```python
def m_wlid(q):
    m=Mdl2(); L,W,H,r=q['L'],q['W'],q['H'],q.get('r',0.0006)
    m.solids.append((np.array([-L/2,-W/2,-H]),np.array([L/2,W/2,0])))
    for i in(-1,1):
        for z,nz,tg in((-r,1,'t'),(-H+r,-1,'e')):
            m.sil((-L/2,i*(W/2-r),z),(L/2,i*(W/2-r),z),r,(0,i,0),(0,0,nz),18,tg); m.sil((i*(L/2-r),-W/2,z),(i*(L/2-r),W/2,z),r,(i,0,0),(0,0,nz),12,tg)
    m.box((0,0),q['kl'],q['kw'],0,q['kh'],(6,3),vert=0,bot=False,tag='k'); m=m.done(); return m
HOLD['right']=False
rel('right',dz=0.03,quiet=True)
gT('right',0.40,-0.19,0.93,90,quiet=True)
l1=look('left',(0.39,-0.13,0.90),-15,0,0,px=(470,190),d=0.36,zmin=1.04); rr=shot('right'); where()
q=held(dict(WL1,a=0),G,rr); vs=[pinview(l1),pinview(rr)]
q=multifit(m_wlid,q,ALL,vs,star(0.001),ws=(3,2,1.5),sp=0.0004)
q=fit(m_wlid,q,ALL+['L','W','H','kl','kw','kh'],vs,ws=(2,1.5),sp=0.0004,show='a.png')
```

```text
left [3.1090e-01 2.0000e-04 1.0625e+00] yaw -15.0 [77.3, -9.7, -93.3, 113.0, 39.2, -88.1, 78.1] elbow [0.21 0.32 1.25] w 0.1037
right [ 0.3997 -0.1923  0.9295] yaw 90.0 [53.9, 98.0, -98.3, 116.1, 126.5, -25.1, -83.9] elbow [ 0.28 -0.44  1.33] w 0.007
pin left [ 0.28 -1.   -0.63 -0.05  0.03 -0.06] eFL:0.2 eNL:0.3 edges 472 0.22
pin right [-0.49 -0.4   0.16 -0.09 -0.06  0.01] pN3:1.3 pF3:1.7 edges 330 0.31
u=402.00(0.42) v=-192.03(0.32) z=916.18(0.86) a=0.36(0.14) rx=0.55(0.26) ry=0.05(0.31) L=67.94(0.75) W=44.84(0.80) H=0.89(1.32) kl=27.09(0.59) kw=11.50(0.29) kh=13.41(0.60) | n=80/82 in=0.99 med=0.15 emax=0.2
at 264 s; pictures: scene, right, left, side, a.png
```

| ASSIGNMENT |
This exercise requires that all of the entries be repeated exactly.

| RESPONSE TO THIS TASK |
```python
def m_wlid(q):
    m=Mdl2(); L,W,H,r=q['L'],q['W'],q['H'],q.get('r',0.0006)
    m.solids.append((np.array([-L/2,-W/2,-H]),np.array([L/2,W/2,0])))
    for i in(-1,1):
        for z,nz,tg in((-r,1,'t'),(-H+r,-1,'e')):
            m.sil((-L/2,i*(W/2-r),z),(L/2,i*(W/2-r),z),r,(0,i,0),(0,0,nz),18,tg); m.sil((i*(L/2-r),-W/2,z),(i*(L/2-r),W/2,z),r,(i,0,0),(0,0,nz),12,tg)
    m.box((0,0),q['kl'],q['kw'],0,q['kh'],(6,3),vert=0,bot=False,tag='k'); m=m.done(); return m
HOLD['right']=False
rel('right',dz=0.03,quiet=True)
gT('right',0.40,-0.19,0.93,90,quiet=True)
l1=look('left',(0.39,-0.13,0.90),-15,0,0,px=(470,190),d=0.36,zmin=1.04); rr=shot('right'); where()
q=held(dict(WL1,a=0),G,rr); vs=[pinview(l1),pinview(rr)]
q=multifit(m_wlid,q,ALL,vs,star(0.001),ws=(3,2,1.5),sp=0.0004)
q=fit(m_wlid,q,ALL+['L','W','H','kl','kw','kh'],vs,ws=(2,1.5),sp=0.0004,show='a.png')
```

```text
left [3.1090e-01 2.0000e-04 1.0625e+00] yaw -15.0 [77.3, -9.7, -93.3, 113.0, 39.2, -88.1, 78.1] elbow [0.21 0.32 1.25] w 0.1037
right [ 0.3997 -0.1923  0.9295] yaw 90.0 [53.9, 98.0, -98.3, 116.1, 126.5, -25.1, -83.9] elbow [ 0.28 -0.44  1.33] w 0.007
pin left [ 0.28 -1.   -0.63 -0.05  0.03 -0.06] eFL:0.2 eNL:0.3 edges 472 0.22
pin right [-0.49 -0.4   0.16 -0.09 -0.06  0.01] pN3:1.3 pF3:1.7 edges 330 0.31
u=402.00(0.42) v=-192.03(0.32) z=916.18(0.86) a=0.36(0.14) rx=0.55(0.26) ry=0.05(0.31) L=67.94(0.75) W=44.84(0.80) H=0.89(1.32) kl=27.09(0.59) kw=11.50(0.29) kh=13.41(0.60) | n=80/82 in=0.99 med=0.15 emax=0.2
at 264 s; pictures: scene, right, left, side, a.png
```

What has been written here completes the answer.